On 5/5/2011 9:35 AM, Y. S. Ramakrishna wrote:
>
> Hi Yumin --
>
> On 05/05/11 08:38, Yumin Qi wrote:
> ...
>> So, default behavior not changed if GCLogFileSize=0 and 
>> NumberOfGCLogFiles=0.
>> If #file > 0, but GCLogFileSize=0, it is still confused since we use 
>> file.0 and output to it at no limit. The #file seems only make sense 
>> for 1.
>
> Well, I was using a limit ordinal analogy here. When you reach the
> first limit ordinal, \omega, you will flip to the next file.
> Of course in real life we won't. But it's OK to do what you
> suggest below. It just entails extra args checking, which is fine too.
>
>>
>> I would like if #file > 0 and GCLogFileSize=0, we still keep current 
>> behavior - no rotation. (GCLogFileSize default is 0, no limit as you 
>> said).
>
> That's fine too.
>
>>
>> That is, if rotation stands, UseGCLogRotation ,must be true.
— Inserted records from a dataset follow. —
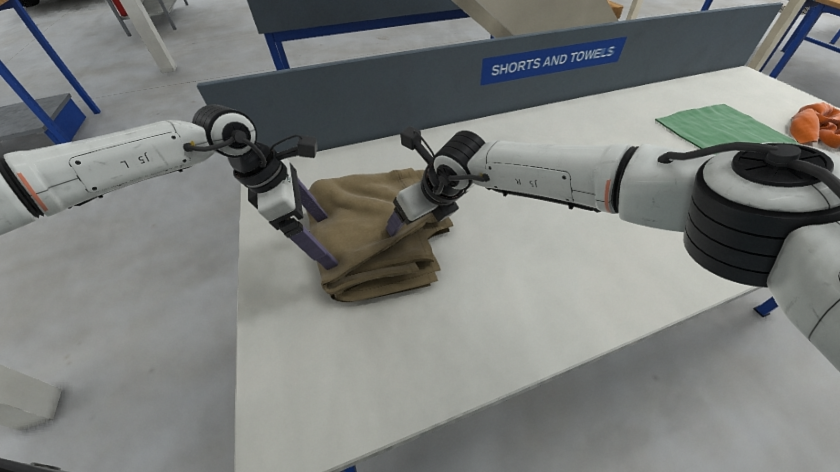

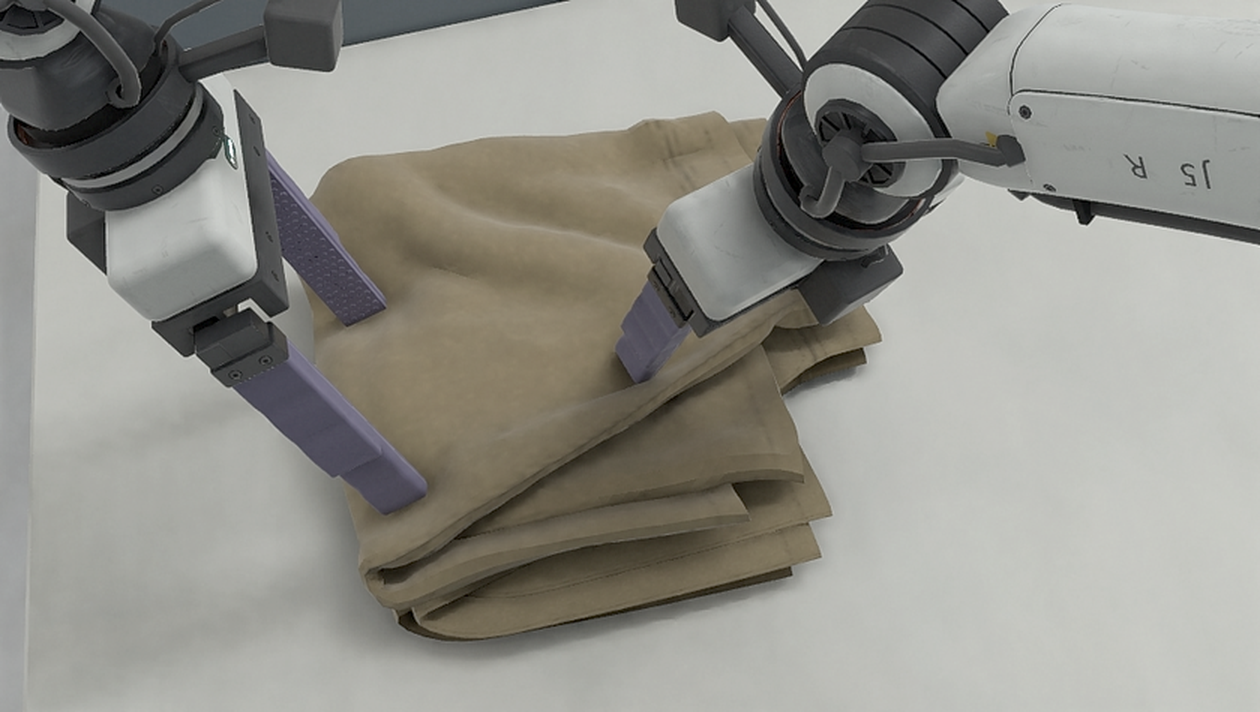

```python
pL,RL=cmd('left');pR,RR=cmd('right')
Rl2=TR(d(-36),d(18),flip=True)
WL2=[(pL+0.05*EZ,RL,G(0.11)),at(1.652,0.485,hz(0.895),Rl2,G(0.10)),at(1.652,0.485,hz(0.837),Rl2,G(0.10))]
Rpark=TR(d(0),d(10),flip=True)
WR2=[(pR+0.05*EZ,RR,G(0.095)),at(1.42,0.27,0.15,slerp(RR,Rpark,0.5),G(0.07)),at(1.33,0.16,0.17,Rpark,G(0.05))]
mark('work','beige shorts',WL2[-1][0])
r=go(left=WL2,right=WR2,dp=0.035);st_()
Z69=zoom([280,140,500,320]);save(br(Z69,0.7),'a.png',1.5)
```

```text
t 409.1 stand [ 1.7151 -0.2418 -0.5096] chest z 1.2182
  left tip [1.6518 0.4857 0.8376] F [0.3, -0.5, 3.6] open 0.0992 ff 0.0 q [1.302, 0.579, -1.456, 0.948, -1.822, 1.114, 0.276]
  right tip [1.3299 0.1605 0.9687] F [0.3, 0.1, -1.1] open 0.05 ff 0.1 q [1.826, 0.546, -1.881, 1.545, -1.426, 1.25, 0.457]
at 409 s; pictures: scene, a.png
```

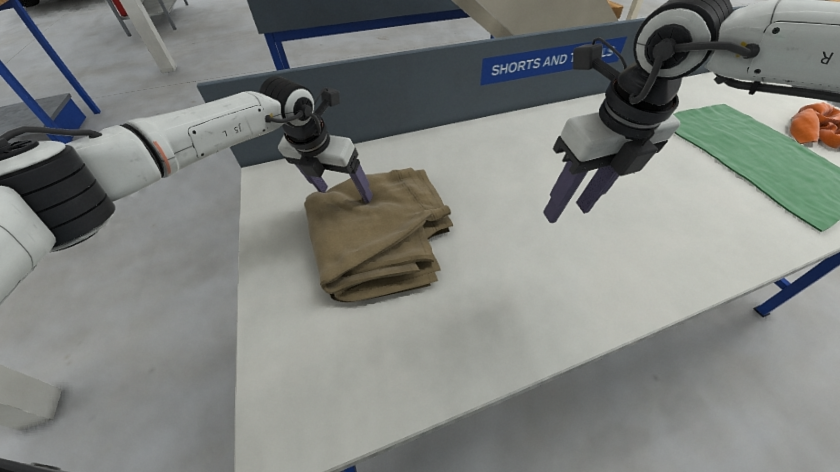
>> 1) If GCLogFileSize is default (0), no rotation; UseGCLogFileRotation 
>> is false
>> 2) If #file is default (0), no rotation.   UseGCLogFileRotation is 
>> false.
>
> OK; i am sure you will need to straighten this out in the
> CCC spec and spell out the restrictions if any on
> the allowed combinations etc.
>
>> This is why I need your review here. The rotation only done at STW, 
>> so seems the lock is not necessary here. Remove the locking code, 
>> will put comments to indicating this function only called at 
>> safepoint and add assert at safepoint.
>
> It's fine to do the locking. I have no objection to the locking;
> my question was why the locking was elided for those two cases.
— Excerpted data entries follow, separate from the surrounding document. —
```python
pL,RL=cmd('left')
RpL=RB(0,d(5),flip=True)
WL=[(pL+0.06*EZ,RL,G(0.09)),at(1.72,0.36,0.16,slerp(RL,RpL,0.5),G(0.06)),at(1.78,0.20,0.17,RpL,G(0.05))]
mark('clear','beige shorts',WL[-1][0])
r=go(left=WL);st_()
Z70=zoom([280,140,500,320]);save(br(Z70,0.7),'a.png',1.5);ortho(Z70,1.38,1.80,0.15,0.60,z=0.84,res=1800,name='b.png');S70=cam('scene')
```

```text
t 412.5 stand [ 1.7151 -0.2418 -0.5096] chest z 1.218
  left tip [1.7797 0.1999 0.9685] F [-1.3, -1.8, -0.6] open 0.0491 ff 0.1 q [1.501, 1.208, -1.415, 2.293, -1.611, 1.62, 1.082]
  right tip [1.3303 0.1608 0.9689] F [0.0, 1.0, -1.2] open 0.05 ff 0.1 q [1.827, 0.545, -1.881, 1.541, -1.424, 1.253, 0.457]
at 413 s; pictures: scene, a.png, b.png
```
> It would seem to me that you'd need some way to make sure that
> the stream is not under active use when the rotation occurs,
> and the lock would be a fine way to ensure that the stream is
> never accessed except under protection of the lock. I can see
> that the rotation is done at a STW pause when no mutator is
> running. It turns out today that no daemons run at that time
> either, but it is conceivable that some may in the future
> and have access to or attempt tp access that stream/log.
> We should make the code robust in the face of future such
> evolution, by at least putting in enough controls, and
> the lock would seem to me to be a fine mechanism to do so.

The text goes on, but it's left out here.